Open shiozaki opened this issue 11 years ago • 3 comments

The following code returns 1.0, which is wrong.

#include <iostream>
#include <btas/btas.h>
#include <btas/tensor.h>

using namespace std;
using namespace btas;

int main() {

  Range b(5);
  Tensor<double> a(b);

  a(0) = 1.0;
  a(1) = 2.0;
  a(2) = 3.0;
  a(3) = 4.0;
  a(4) = 5.0;

  auto low = {2};
  auto up  = {4};
  TensorView<double> tmp(a.range().slice(low, up), a.storage());

  cout << tmp(0) << endl;

  return 0;
}

shiozaki avatar Jul 16 '14 16:07 shiozaki

The following changes fix this. @emstoudenmire can you comment whether this is the right thing?
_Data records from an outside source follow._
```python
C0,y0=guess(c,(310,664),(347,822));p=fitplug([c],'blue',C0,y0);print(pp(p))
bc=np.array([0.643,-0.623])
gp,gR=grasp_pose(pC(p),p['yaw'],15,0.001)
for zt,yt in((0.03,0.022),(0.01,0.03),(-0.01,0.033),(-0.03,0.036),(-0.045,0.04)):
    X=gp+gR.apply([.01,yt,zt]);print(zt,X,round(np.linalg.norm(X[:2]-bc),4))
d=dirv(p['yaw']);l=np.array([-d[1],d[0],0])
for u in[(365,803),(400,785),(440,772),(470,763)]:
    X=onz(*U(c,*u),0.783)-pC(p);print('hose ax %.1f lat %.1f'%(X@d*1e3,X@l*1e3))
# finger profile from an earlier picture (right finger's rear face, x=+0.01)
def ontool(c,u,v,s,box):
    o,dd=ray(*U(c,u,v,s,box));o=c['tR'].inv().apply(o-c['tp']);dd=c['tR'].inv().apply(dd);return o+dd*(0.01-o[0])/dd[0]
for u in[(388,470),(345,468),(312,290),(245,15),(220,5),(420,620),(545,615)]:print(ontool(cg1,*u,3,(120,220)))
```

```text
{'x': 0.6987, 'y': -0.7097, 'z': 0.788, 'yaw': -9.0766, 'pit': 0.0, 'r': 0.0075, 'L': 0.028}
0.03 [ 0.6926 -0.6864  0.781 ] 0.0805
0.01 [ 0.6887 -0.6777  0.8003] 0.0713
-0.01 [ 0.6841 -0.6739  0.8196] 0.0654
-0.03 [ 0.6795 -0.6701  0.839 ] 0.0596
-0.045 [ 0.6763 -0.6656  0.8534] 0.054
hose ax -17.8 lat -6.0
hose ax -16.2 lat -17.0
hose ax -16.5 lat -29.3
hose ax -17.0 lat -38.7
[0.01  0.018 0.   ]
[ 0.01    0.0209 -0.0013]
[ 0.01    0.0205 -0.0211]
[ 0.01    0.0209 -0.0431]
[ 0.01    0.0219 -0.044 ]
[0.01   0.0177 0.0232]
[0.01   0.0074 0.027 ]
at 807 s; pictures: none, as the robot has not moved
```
diff --git a/btas/ordinal.h b/btas/ordinal.h
index 83d0808..82d34ee 100644
--- a/btas/ordinal.h
+++ b/btas/ordinal.h
@@ -112,7 +112,7 @@ namespace btas {
         for(auto i = 0ul; i != end; ++i)
           o += *(std::begin(index) + i) * *(std::begin(this->stride_) + i);

-        return o - offset_;
+        return o + offset_;
       }

       /// Does ordinal value belong to this ordinal range?
diff --git a/btas/range.h b/btas/range.h
index 6d66e4a..b12245e 100644
--- a/btas/range.h
+++ b/btas/range.h
@@ -901,7 +901,7 @@ namespace btas {
       typename std::enable_if<btas::is_index<Index1>::value && btas::is_index<Index2>::value, RangeNd>::type
       slice(const Index1& lobound, const Index2& upbound) const
       {
-        return RangeNd(lobound, upbound, _Ordinal(this->lobound(), this->upbound(), this->ordinal().stride()));
+        return RangeNd(lobound, upbound, _Ordinal(lobound, upbound, this->ordinal().stride()));
       }

       /// Constructs a Range slice defined by a subrange for each dimension

shiozaki avatar Jul 16 '14 18:07 shiozaki

PS: seems this change breaks test_tensorview.C, so perhaps still something has to be done.

shiozaki avatar Jul 16 '14 18:07 shiozaki

I am still trying to wrap my head around this one regarding whether it's a problem with Range or with TensorView. At the moment I am thinking Range is ok and that the problem is that TensorView::operator()(x) plugs its argument directly into range_.ordinal(x) (apart from maybe converting x from an argument pack to a Range::index_type), which isn't the appropriate thing in this case.